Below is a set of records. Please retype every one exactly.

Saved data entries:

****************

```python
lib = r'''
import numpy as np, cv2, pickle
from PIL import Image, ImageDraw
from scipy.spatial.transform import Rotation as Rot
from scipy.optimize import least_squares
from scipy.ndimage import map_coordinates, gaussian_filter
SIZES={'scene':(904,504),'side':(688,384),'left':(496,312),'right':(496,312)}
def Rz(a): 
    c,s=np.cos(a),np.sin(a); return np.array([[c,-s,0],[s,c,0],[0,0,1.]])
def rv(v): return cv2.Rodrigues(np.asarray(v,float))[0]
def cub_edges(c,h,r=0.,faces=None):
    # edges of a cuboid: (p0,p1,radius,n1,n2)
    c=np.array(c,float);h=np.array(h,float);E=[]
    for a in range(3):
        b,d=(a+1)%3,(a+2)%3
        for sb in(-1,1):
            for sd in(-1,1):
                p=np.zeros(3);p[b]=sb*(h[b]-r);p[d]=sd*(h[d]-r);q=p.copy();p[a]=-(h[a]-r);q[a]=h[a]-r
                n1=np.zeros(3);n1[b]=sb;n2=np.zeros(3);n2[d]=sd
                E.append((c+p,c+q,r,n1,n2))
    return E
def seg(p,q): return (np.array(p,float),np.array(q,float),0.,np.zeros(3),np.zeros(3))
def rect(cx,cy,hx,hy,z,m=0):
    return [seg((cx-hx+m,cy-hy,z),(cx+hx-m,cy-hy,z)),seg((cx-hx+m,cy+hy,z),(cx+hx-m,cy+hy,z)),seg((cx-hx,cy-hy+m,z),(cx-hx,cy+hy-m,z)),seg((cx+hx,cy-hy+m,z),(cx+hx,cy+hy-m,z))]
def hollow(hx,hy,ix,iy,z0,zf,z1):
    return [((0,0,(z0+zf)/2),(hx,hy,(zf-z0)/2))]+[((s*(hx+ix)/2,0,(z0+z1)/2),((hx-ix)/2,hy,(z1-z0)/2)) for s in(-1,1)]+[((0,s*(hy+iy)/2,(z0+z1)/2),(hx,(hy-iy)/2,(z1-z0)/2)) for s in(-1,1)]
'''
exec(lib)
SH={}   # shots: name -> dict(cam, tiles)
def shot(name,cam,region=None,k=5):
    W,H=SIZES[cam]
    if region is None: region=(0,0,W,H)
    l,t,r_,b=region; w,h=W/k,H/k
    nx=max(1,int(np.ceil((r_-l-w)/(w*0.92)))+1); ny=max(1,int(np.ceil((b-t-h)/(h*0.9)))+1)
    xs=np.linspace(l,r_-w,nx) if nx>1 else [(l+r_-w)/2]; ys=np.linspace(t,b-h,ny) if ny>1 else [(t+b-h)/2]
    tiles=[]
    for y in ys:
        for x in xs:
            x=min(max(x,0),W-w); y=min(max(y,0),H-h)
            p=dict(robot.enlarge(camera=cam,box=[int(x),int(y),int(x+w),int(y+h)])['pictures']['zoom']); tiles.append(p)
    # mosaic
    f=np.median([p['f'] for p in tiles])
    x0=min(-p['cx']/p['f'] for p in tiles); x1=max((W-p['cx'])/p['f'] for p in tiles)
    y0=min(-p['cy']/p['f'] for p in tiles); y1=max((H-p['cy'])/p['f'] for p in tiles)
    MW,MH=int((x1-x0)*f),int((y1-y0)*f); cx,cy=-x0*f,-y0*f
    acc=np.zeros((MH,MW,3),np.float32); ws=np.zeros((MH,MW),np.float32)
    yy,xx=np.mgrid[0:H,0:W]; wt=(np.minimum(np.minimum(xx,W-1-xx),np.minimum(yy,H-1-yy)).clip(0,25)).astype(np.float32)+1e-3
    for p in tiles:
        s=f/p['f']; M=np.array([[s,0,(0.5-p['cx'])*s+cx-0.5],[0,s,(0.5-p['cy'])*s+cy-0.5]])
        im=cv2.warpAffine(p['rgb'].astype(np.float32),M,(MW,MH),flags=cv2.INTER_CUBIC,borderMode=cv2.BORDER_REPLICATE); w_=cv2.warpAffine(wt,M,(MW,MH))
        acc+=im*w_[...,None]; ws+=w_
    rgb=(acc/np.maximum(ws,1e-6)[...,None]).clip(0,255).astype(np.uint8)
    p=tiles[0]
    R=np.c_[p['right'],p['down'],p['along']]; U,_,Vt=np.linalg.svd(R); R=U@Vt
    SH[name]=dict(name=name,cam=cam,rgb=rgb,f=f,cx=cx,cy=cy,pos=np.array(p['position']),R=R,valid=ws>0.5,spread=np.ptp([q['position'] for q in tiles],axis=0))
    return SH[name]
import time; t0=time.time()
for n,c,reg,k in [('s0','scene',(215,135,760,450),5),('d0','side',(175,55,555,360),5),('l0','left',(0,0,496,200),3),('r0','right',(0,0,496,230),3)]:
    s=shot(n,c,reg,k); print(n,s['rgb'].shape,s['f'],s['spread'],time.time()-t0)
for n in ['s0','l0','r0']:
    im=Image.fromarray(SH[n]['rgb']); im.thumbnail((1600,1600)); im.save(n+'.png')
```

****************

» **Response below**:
```python
lib = r'''
import numpy as np, cv2, pickle
from PIL import Image, ImageDraw
from scipy.spatial.transform import Rotation as Rot
from scipy.optimize import least_squares
from scipy.ndimage import map_coordinates, gaussian_filter
SIZES={'scene':(904,504),'side':(688,384),'left':(496,312),'right':(496,312)}
def Rz(a): 
    c,s=np.cos(a),np.sin(a); return np.array([[c,-s,0],[s,c,0],[0,0,1.]])
def rv(v): return cv2.Rodrigues(np.asarray(v,float))[0]
def cub_edges(c,h,r=0.,faces=None):
    # edges of a cuboid: (p0,p1,radius,n1,n2)
    c=np.array(c,float);h=np.array(h,float);E=[]
    for a in range(3):
        b,d=(a+1)%3,(a+2)%3
        for sb in(-1,1):
            for sd in(-1,1):
                p=np.zeros(3);p[b]=sb*(h[b]-r);p[d]=sd*(h[d]-r);q=p.copy();p[a]=-(h[a]-r);q[a]=h[a]-r
                n1=np.zeros(3);n1[b]=sb;n2=np.zeros(3);n2[d]=sd
                E.append((c+p,c+q,r,n1,n2))
    return E
def seg(p,q): return (np.array(p,float),np.array(q,float),0.,np.zeros(3),np.zeros(3))
def rect(cx,cy,hx,hy,z,m=0):
    return [seg((cx-hx+m,cy-hy,z),(cx+hx-m,cy-hy,z)),seg((cx-hx+m,cy+hy,z),(cx+hx-m,cy+hy,z)),seg((cx-hx,cy-hy+m,z),(cx-hx,cy+hy-m,z)),seg((cx+hx,cy-hy+m,z),(cx+hx,cy+hy-m,z))]
def hollow(hx,hy,ix,iy,z0,zf,z1):
    return [((0,0,(z0+zf)/2),(hx,hy,(zf-z0)/2))]+[((s*(hx+ix)/2,0,(z0+z1)/2),((hx-ix)/2,hy,(z1-z0)/2)) for s in(-1,1)]+[((0,s*(hy+iy)/2,(z0+z1)/2),(hx,(hy-iy)/2,(z1-z0)/2)) for s in(-1,1)]
'''
exec(lib)
SH={}   # shots: name -> dict(cam, tiles)
def shot(name,cam,region=None,k=5):
    W,H=SIZES[cam]
    if region is None: region=(0,0,W,H)
    l,t,r_,b=region; w,h=W/k,H/k
    nx=max(1,int(np.ceil((r_-l-w)/(w*0.92)))+1); ny=max(1,int(np.ceil((b-t-h)/(h*0.9)))+1)
    xs=np.linspace(l,r_-w,nx) if nx>1 else [(l+r_-w)/2]; ys=np.linspace(t,b-h,ny) if ny>1 else [(t+b-h)/2]
    tiles=[]
    for y in ys:
        for x in xs:
            x=min(max(x,0),W-w); y=min(max(y,0),H-h)
            p=dict(robot.enlarge(camera=cam,box=[int(x),int(y),int(x+w),int(y+h)])['pictures']['zoom']); tiles.append(p)
    # mosaic
    f=np.median([p['f'] for p in tiles])
    x0=min(-p['cx']/p['f'] for p in tiles); x1=max((W-p['cx'])/p['f'] for p in tiles)
    y0=min(-p['cy']/p['f'] for p in tiles); y1=max((H-p['cy'])/p['f'] for p in tiles)
    MW,MH=int((x1-x0)*f),int((y1-y0)*f); cx,cy=-x0*f,-y0*f
    acc=np.zeros((MH,MW,3),np.float32); ws=np.zeros((MH,MW),np.float32)
    yy,xx=np.mgrid[0:H,0:W]; wt=(np.minimum(np.minimum(xx,W-1-xx),np.minimum(yy,H-1-yy)).clip(0,25)).astype(np.float32)+1e-3
    for p in tiles:
        s=f/p['f']; M=np.array([[s,0,(0.5-p['cx'])*s+cx-0.5],[0,s,(0.5-p['cy'])*s+cy-0.5]])
        im=cv2.warpAffine(p['rgb'].astype(np.float32),M,(MW,MH),flags=cv2.INTER_CUBIC,borderMode=cv2.BORDER_REPLICATE); w_=cv2.warpAffine(wt,M,(MW,MH))
        acc+=im*w_[...,None]; ws+=w_
    rgb=(acc/np.maximum(ws,1e-6)[...,None]).clip(0,255).astype(np.uint8)
    p=tiles[0]
    R=np.c_[p['right'],p['down'],p['along']]; U,_,Vt=np.linalg.svd(R); R=U@Vt
    SH[name]=dict(name=name,cam=cam,rgb=rgb,f=f,cx=cx,cy=cy,pos=np.array(p['position']),R=R,valid=ws>0.5,spread=np.ptp([q['position'] for q in tiles],axis=0))
    return SH[name]
import time; t0=time.time()
for n,c,reg,k in [('s0','scene',(215,135,760,450),5),('d0','side',(175,55,555,360),5),('l0','left',(0,0,496,200),3),('r0','right',(0,0,496,230),3)]:
    s=shot(n,c,reg,k); print(n,s['rgb'].shape,s['f'],s['spread'],time.time()-t0)
for n in ['s0','l0','r0']:
    im=Image.fromarray(SH[n]['rgb']); im.thumbnail((1600,1600)); im.save(n+'.png')
```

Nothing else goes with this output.